Assumptions and Limitations
This calculator is based on an ideal geometric model. To use it correctly, keep the following assumptions and limitations in mind:
- Right circular frustum: The formula assumes the frustum is formed from a right circular cone. The central axis is perpendicular to both circular faces, and the cross-sections are perfect circles.
- Straight, linear sides: The sides between the two circular faces are straight (line segments), not curved or stepped. Shapes with bulging or irregular sides will not be modeled accurately by this formula.
- Parallel faces: The top and bottom circular faces are parallel to each other. If the cut is angled, the shape is an oblique frustum and requires more advanced methods to compute the exact volume.
- Consistent units: All three inputs must use the same length unit. Mixing units (for example, centimeters for one radius and inches for the height) will produce a numerically incorrect volume.
- Non-negative dimensions: Top radius, bottom radius, and height should be zero or positive. Negative dimensions are not physically meaningful.
- Geometric idealization: Real objects may have wall thickness, fillets, or manufacturing tolerances. This tool reports the ideal interior volume for the entered dimensions; adjust separately for wall thickness or fittings if needed.

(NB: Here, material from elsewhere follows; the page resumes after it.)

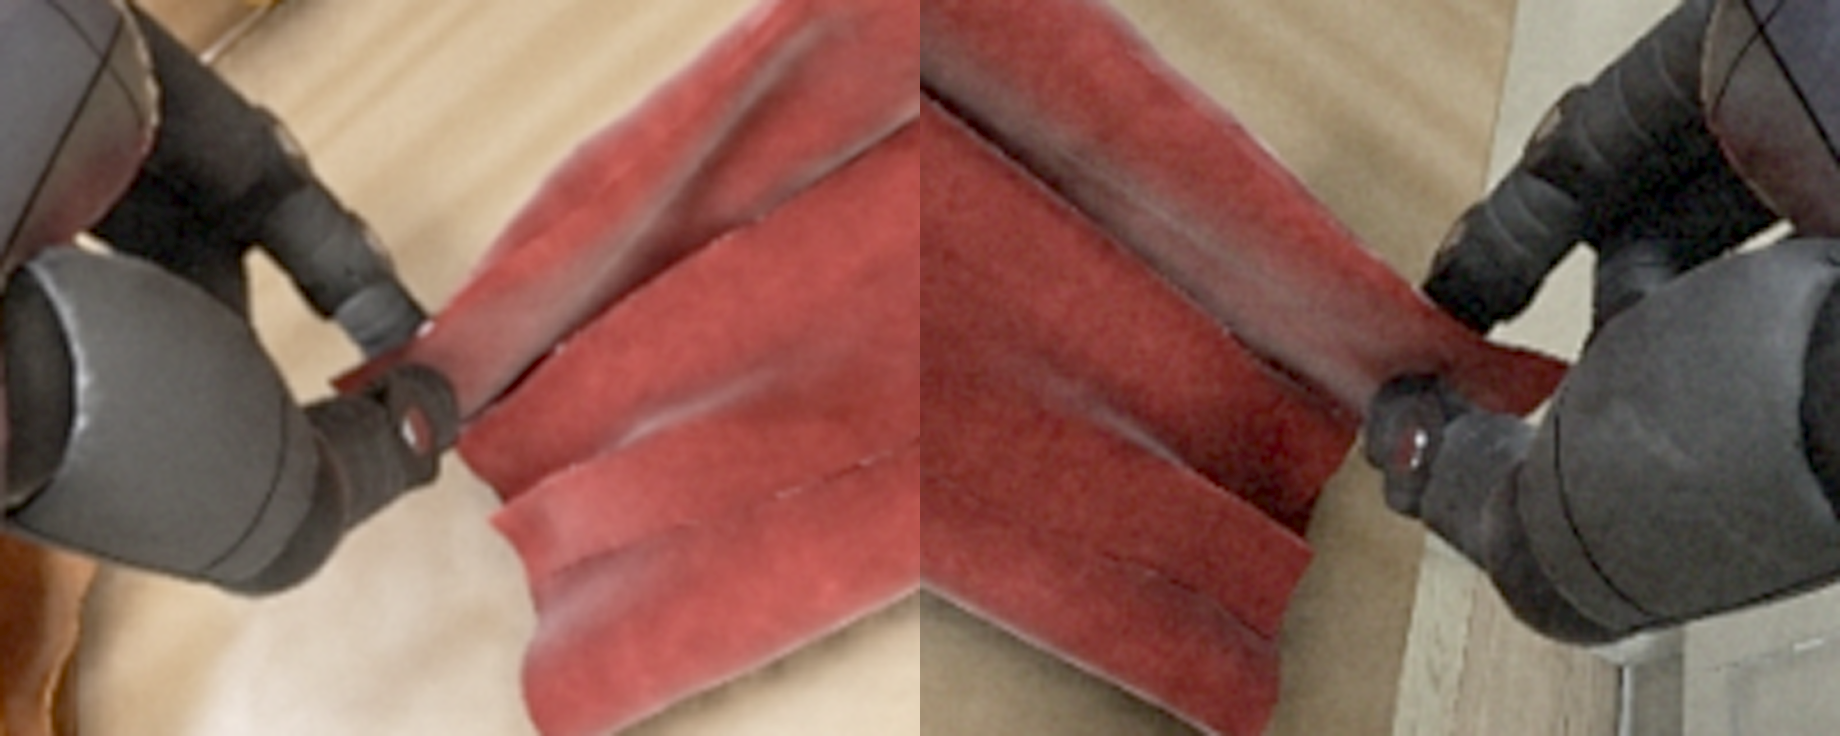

- Input limits: Extremely large or extremely small values may exceed practical measurement accuracy or floating-point precision. For everyday engineering or construction uses, typical dimensions will work reliably.
By understanding these assumptions, you can better judge when this calculator is appropriate for your application and when a more detailed engineering model or measurement might be required.